Having dealt with South Carolina, Jackson returned to the Bank War. He interpreted his massive victory over Clay as a mandate from the people to destroy the bank and replace it with an entirely new system. While forcing his plans through Congress, he sought to weaken the bank through the removal of government deposits. The bank retaliated by calling in loans, which created a panic in the economy. The politicians were divided, with the Senate (controlled by Jackson’s opponents) voting to censure him for removing deposits from the bank, while the House of Representatives voted to support him.

Foreign Policy

Jackson’s administration traded with a range of countries, opened new ports to American goods and secured the repayment of huge debts owed to the US by other governments. When France stalled on repayments, Jackson’s fiery temper came to the fore and he began suggesting that America might have to go to war. The British government stepped in and brokered a deal to end the crisis. France paid up.

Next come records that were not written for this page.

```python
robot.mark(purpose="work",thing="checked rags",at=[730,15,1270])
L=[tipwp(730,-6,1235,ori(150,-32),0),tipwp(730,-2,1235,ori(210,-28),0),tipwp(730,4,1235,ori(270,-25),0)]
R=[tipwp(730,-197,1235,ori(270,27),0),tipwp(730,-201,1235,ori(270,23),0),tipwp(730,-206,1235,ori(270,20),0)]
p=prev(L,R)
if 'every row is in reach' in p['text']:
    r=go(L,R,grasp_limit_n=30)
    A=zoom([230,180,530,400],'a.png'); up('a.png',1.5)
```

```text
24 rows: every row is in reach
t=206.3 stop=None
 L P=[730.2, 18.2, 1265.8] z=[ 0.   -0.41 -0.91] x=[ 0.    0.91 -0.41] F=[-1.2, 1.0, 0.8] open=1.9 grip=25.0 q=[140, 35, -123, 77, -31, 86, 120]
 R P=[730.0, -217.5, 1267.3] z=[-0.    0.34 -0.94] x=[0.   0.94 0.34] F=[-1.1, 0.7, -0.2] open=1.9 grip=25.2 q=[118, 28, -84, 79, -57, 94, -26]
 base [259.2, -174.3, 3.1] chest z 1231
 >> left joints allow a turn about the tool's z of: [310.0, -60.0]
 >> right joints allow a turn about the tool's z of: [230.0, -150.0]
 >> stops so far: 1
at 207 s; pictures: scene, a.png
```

Jackson vowed not to expand the United States using force, but he did try to buy Texas from Mexico on several occasions. Texans however, under the leadership of Sam Houston, a Scotch-Irish friend of Jackson, fought and won their own independence from Mexico in 1836, becoming an independent country with Houston as President.

Departure

When Andrew Jackson left Washington DC for home on 7 March 1837, well-wishers and supporters lined his route home, cheering all the way for the man who had sacrificed so much to give them a voice in Washington. Although he was no longer the president, others still sought his wise counsel and support. For years, Jackson kept up an active correspondence with many in Washington, offering his insights and advice from The Hermitage in Nashville.

Jackson’s Presbyterian Convictions

ANDREW JACKSON had not been a particularly religious man, but on Sunday July 15, 1838 he officially joined the Presbyterian Church. His mother Elizabeth, who had ambitions of him becoming a Presbyterian minister, and wife Rachel, had been devoted members. He promised Rachel he would join but postponed a decision because he felt that as a politician, a public display of his religion might be regarded as “hypocritical”.

1838: Hermitage Presbyterian Church

Now retired, Jackson consulted the Rev James Smith, who ministered at The Hermitage Presbyterian Church, which had been built for Rachel in 1813. Jackson identified with the Presbyterian Church more than any other denomination. During the July 15, 1838 service, he rose in the pew to announce that he wanted to join the church and he further declared belief in its doctrine. Growing up in the Carolinas, he had learned the basics of religion and Christianity. He studied the Bible and the Catechisms and listened attentively to Presbyterian ministers he came in contact with. During his Presidency, he often expressed feelings of a dependence on God.

1843: Rev James Gallagher

His faith was experienced by Tennessee Presbyterian Rev James Gallagher during a pastoral visit to the ageing president at his Hermitage home in 1843. The Rev Gallagher recalled, “The old hero was very frail, and he had the appearance of extreme old age: but he was reposing with calmness and confidence on the promise and covenant of God. He had been a member of the church for several years.” Jackson quoted the words of Rachel’s favourite hymn –

‘How firm a foundation, ye saints of the Lord,
Is laid for your faith in His excellent word!
What more can He say than to you He hath said,
To you who for refuge to Jesus have fled?’

Death and Funeral

Andrew Jackson died of chronic tuberculosis on June 8, 1845, aged 78. His final words were: “Oh do not cry. Be good children and we shall all meet in heaven”. Two days later, thousands of people gathered on the lawn in front of The Hermitage mansion to pay their last respects and listen to a eulogy as Andrew was laid to rest alongside his late wife Rachel.

Memorial Ribbons

Following his death, small silk memorial ribbons imprinted with a likeness of Andrew Jackson were distributed across the nation. Public ceremonies in cities and towns marked his passing. In his last will and testament, dated June 7th, 1843 he left The Hermitage estate to his adopted son Andrew Jackson Jnr.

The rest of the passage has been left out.